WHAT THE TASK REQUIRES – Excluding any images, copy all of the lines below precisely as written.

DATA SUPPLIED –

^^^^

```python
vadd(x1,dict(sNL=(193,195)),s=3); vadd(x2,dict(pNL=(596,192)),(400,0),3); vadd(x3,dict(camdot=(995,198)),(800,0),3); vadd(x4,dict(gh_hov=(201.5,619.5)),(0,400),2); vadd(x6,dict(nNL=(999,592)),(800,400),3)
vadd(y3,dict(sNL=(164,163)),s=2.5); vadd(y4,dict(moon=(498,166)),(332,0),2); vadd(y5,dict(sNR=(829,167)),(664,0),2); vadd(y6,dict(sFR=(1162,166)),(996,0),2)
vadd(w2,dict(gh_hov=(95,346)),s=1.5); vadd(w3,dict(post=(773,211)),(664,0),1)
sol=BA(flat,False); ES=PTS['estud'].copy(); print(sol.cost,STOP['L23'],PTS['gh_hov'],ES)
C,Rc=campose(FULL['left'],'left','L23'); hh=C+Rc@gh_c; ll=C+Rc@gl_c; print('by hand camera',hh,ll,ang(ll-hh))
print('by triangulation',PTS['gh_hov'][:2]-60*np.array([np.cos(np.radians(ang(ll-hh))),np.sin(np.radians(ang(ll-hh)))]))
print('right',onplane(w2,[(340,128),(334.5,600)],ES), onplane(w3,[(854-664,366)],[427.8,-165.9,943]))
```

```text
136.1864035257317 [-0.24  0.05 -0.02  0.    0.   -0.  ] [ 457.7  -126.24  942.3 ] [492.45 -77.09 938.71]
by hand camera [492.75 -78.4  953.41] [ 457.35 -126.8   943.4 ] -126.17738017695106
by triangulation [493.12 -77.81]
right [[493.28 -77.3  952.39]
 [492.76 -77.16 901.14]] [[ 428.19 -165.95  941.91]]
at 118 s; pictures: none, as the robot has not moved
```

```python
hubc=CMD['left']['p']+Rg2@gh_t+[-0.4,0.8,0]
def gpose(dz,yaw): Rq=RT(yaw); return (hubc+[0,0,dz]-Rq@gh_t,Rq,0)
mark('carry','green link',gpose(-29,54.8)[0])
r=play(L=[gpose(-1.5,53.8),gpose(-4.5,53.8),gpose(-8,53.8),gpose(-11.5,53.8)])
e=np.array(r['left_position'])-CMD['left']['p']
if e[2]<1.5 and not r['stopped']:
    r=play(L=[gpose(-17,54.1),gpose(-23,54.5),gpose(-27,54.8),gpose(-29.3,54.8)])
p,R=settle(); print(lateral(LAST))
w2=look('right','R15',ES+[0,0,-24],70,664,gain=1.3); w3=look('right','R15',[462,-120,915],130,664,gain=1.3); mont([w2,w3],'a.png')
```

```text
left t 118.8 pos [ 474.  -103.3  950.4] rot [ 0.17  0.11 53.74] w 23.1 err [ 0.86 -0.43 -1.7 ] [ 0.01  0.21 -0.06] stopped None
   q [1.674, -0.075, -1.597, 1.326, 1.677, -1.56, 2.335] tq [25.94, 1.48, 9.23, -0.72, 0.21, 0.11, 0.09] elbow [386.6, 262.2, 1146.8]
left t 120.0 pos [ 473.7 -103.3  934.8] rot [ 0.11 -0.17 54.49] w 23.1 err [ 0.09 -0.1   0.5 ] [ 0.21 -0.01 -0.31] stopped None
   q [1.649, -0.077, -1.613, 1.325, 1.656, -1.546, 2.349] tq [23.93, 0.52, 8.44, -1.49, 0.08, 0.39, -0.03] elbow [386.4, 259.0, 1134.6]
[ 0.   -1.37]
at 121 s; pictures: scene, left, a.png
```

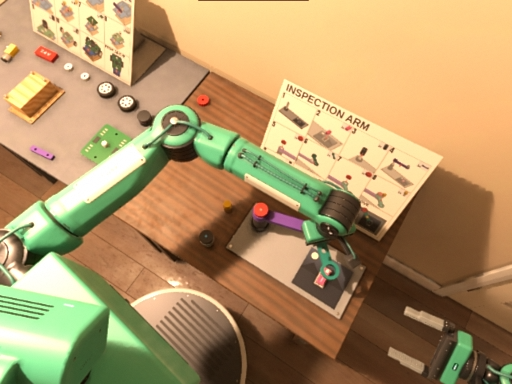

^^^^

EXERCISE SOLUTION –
```python
vadd(x1,dict(sNL=(193,195)),s=3); vadd(x2,dict(pNL=(596,192)),(400,0),3); vadd(x3,dict(camdot=(995,198)),(800,0),3); vadd(x4,dict(gh_hov=(201.5,619.5)),(0,400),2); vadd(x6,dict(nNL=(999,592)),(800,400),3)
vadd(y3,dict(sNL=(164,163)),s=2.5); vadd(y4,dict(moon=(498,166)),(332,0),2); vadd(y5,dict(sNR=(829,167)),(664,0),2); vadd(y6,dict(sFR=(1162,166)),(996,0),2)
vadd(w2,dict(gh_hov=(95,346)),s=1.5); vadd(w3,dict(post=(773,211)),(664,0),1)
sol=BA(flat,False); ES=PTS['estud'].copy(); print(sol.cost,STOP['L23'],PTS['gh_hov'],ES)
C,Rc=campose(FULL['left'],'left','L23'); hh=C+Rc@gh_c; ll=C+Rc@gl_c; print('by hand camera',hh,ll,ang(ll-hh))
print('by triangulation',PTS['gh_hov'][:2]-60*np.array([np.cos(np.radians(ang(ll-hh))),np.sin(np.radians(ang(ll-hh)))]))
print('right',onplane(w2,[(340,128),(334.5,600)],ES), onplane(w3,[(854-664,366)],[427.8,-165.9,943]))
```

```text
136.1864035257317 [-0.24  0.05 -0.02  0.    0.   -0.  ] [ 457.7  -126.24  942.3 ] [492.45 -77.09 938.71]
by hand camera [492.75 -78.4  953.41] [ 457.35 -126.8   943.4 ] -126.17738017695106
by triangulation [493.12 -77.81]
right [[493.28 -77.3  952.39]
 [492.76 -77.16 901.14]] [[ 428.19 -165.95  941.91]]
at 118 s; pictures: none, as the robot has not moved
```

```python
hubc=CMD['left']['p']+Rg2@gh_t+[-0.4,0.8,0]
def gpose(dz,yaw): Rq=RT(yaw); return (hubc+[0,0,dz]-Rq@gh_t,Rq,0)
mark('carry','green link',gpose(-29,54.8)[0])
r=play(L=[gpose(-1.5,53.8),gpose(-4.5,53.8),gpose(-8,53.8),gpose(-11.5,53.8)])
e=np.array(r['left_position'])-CMD['left']['p']
if e[2]<1.5 and not r['stopped']:
    r=play(L=[gpose(-17,54.1),gpose(-23,54.5),gpose(-27,54.8),gpose(-29.3,54.8)])
p,R=settle(); print(lateral(LAST))
w2=look('right','R15',ES+[0,0,-24],70,664,gain=1.3); w3=look('right','R15',[462,-120,915],130,664,gain=1.3); mont([w2,w3],'a.png')
```

```text
left t 118.8 pos [ 474.  -103.3  950.4] rot [ 0.17  0.11 53.74] w 23.1 err [ 0.86 -0.43 -1.7 ] [ 0.01  0.21 -0.06] stopped None
   q [1.674, -0.075, -1.597, 1.326, 1.677, -1.56, 2.335] tq [25.94, 1.48, 9.23, -0.72, 0.21, 0.11, 0.09] elbow [386.6, 262.2, 1146.8]
left t 120.0 pos [ 473.7 -103.3  934.8] rot [ 0.11 -0.17 54.49] w 23.1 err [ 0.09 -0.1   0.5 ] [ 0.21 -0.01 -0.31] stopped None
   q [1.649, -0.077, -1.613, 1.325, 1.656, -1.546, 2.349] tq [23.93, 0.52, 8.44, -1.49, 0.08, 0.39, -0.03] elbow [386.4, 259.0, 1134.6]
[ 0.   -1.37]
at 121 s; pictures: scene, left, a.png
```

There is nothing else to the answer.